A low savings retirement is one where you don’t have enough money in your portfolio to generate a comfortable retirement income. For example, let’s say you are 65 and have $120,000 in your retirement portfolio. We assume this money is in a pre-tax 401(k). This in itself does not provide a living income. However, that doesn’t mean it’s too late to make plans, or that you can’t live a safe and comfortable life. But it will take some thought, sacrifice and planning.

Here are some things to consider in your planning. You can also be paired with a fiduciary financial advisor who can help you design and implement an appropriate, customized retirement plan.

As you approach retirement, regardless of your situation, the first thing you should do is take stock of your income and assets. What brings you income? What income level is reliable? Which assets can you convert into cash? What benefits, pensions or other benefits do you receive? Are you eligible for social security benefits?

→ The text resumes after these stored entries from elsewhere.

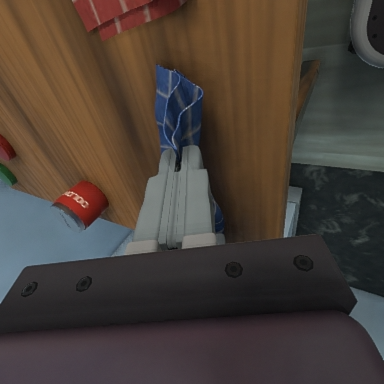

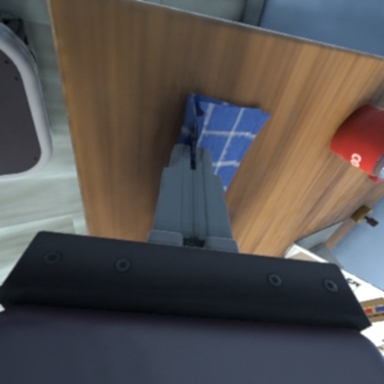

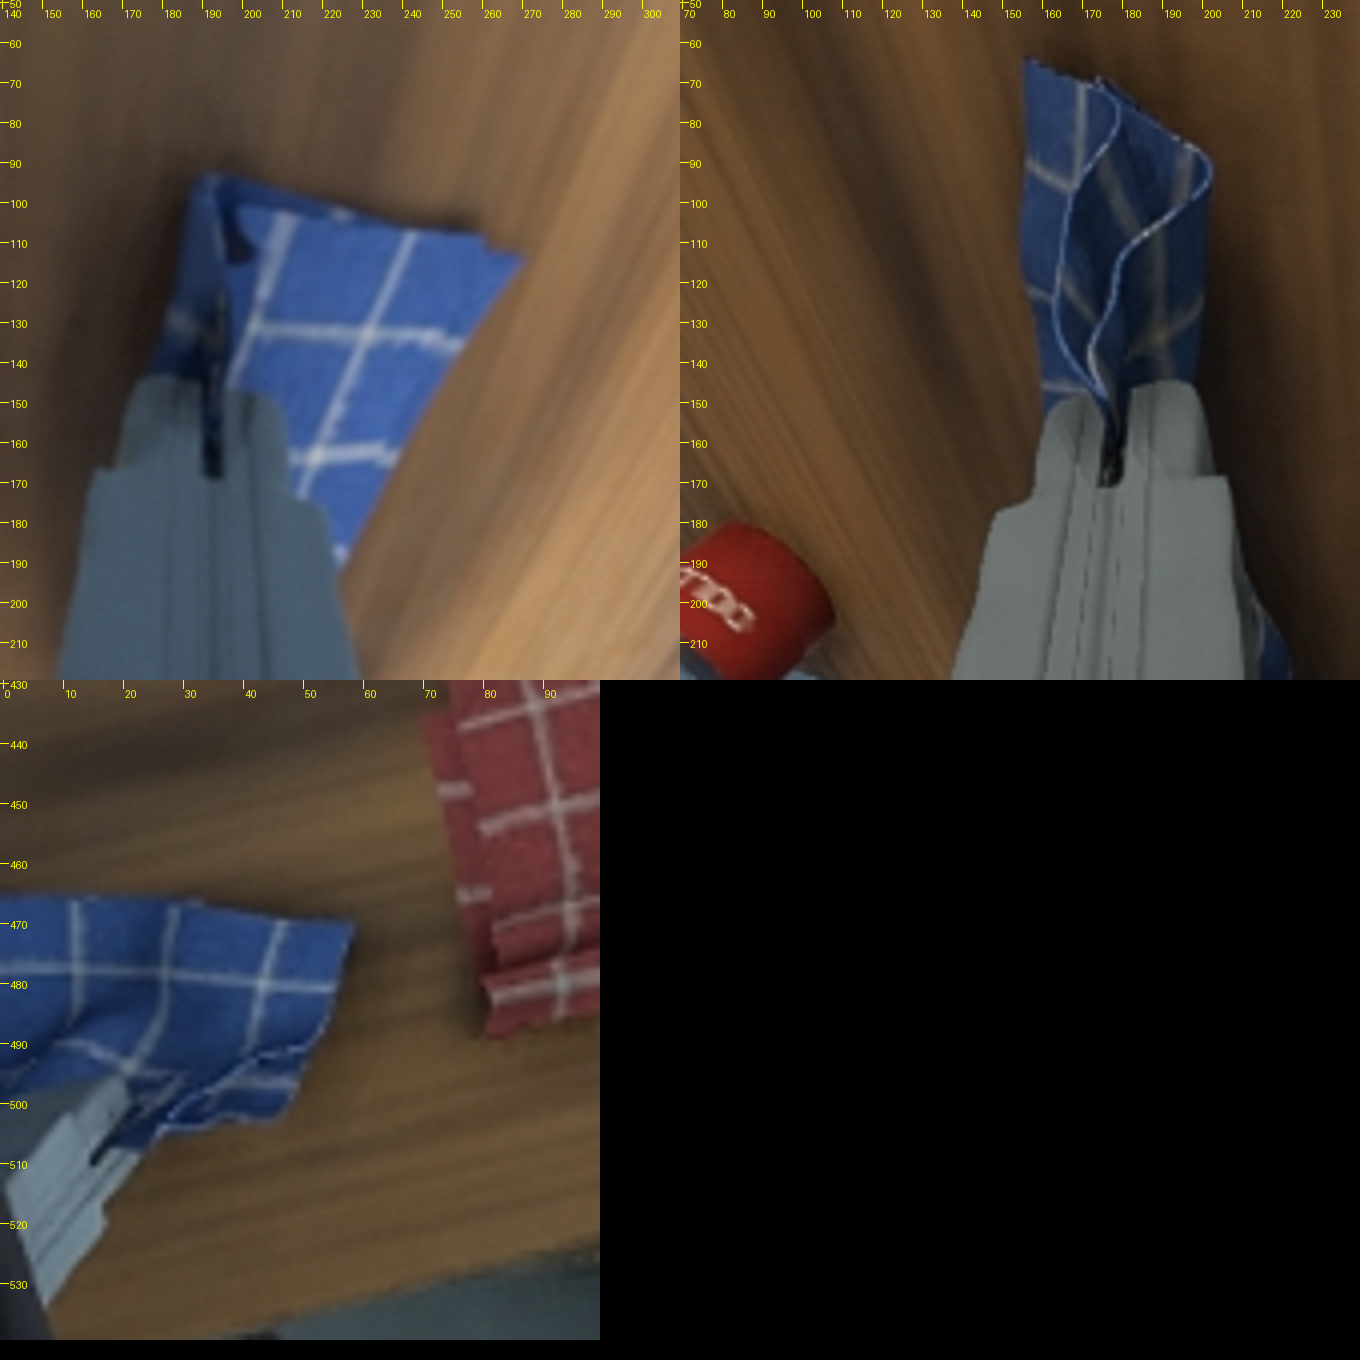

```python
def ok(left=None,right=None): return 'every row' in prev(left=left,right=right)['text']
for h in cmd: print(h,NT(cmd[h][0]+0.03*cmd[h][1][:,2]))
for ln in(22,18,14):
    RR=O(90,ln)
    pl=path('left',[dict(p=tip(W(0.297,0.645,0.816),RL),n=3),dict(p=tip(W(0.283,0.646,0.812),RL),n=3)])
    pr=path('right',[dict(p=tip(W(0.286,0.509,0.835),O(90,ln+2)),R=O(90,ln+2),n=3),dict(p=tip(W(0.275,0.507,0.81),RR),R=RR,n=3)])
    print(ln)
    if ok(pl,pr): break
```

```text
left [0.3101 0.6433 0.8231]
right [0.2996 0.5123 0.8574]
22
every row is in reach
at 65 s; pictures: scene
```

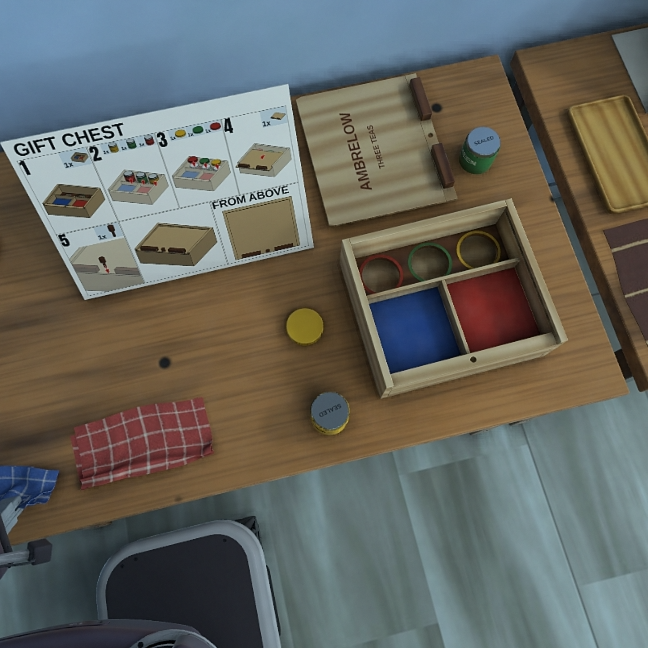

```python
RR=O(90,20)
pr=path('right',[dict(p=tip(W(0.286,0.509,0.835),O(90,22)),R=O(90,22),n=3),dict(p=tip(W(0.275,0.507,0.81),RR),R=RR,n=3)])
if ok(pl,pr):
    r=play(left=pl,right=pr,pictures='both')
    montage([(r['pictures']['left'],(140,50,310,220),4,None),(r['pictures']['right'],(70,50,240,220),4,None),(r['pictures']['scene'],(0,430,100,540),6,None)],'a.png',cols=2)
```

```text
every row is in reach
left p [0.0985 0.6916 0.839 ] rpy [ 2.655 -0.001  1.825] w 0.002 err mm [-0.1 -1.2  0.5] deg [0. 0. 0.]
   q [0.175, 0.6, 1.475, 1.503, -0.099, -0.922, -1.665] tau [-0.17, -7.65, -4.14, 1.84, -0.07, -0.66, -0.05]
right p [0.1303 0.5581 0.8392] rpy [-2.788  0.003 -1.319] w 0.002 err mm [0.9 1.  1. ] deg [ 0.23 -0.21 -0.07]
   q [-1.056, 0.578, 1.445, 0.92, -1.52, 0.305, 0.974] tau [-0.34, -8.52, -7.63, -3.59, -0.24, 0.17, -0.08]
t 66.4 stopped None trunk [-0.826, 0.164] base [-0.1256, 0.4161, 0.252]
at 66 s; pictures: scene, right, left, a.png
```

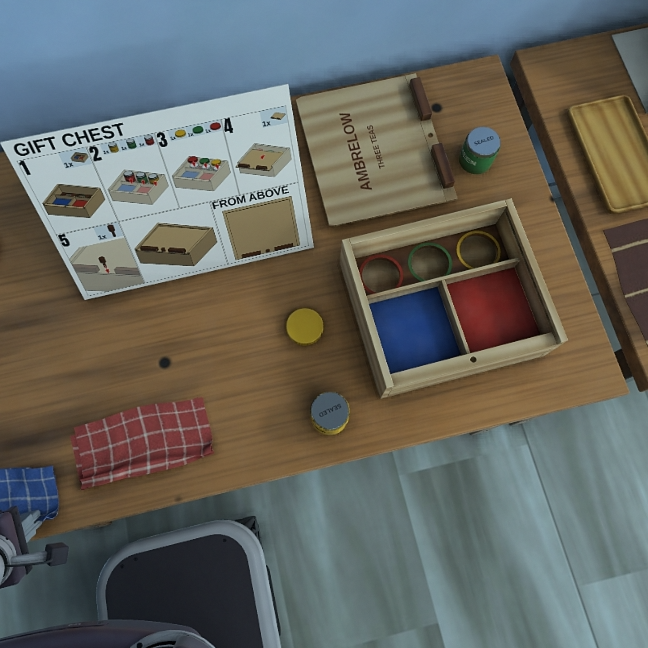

For example, suppose you own your own home. In this case, a sale or reverse mortgage can often provide a significant cash boost to supplement your savings.

In this case, we’ll assume you have only two potential income streams on hand for retirement: Social Security and a $120,000 401(k). So from there we start planning. What income can you expect from each asset?

For your portfolio, this depends on how you manage your money. This is a profile where an annuity can be a very strong option because it can sometimes maximize the value of relatively small portfolios. For example, suppose you retire at the age of 70. A representative annuity can earn $1,081 per month ($12,972 per year). While this income is exposed to inflation, it is significantly higher than the approximately $400 to $600 per month you would expect from a 4% withdrawal strategy on the same amount.

Unfortunately, for social security purposes, this is a profile in which you are unlikely to qualify for maximum benefits. Social Security is built to maximize benefits for higher-income households: the more you earn while you work, the more you collect in benefits, to some extent.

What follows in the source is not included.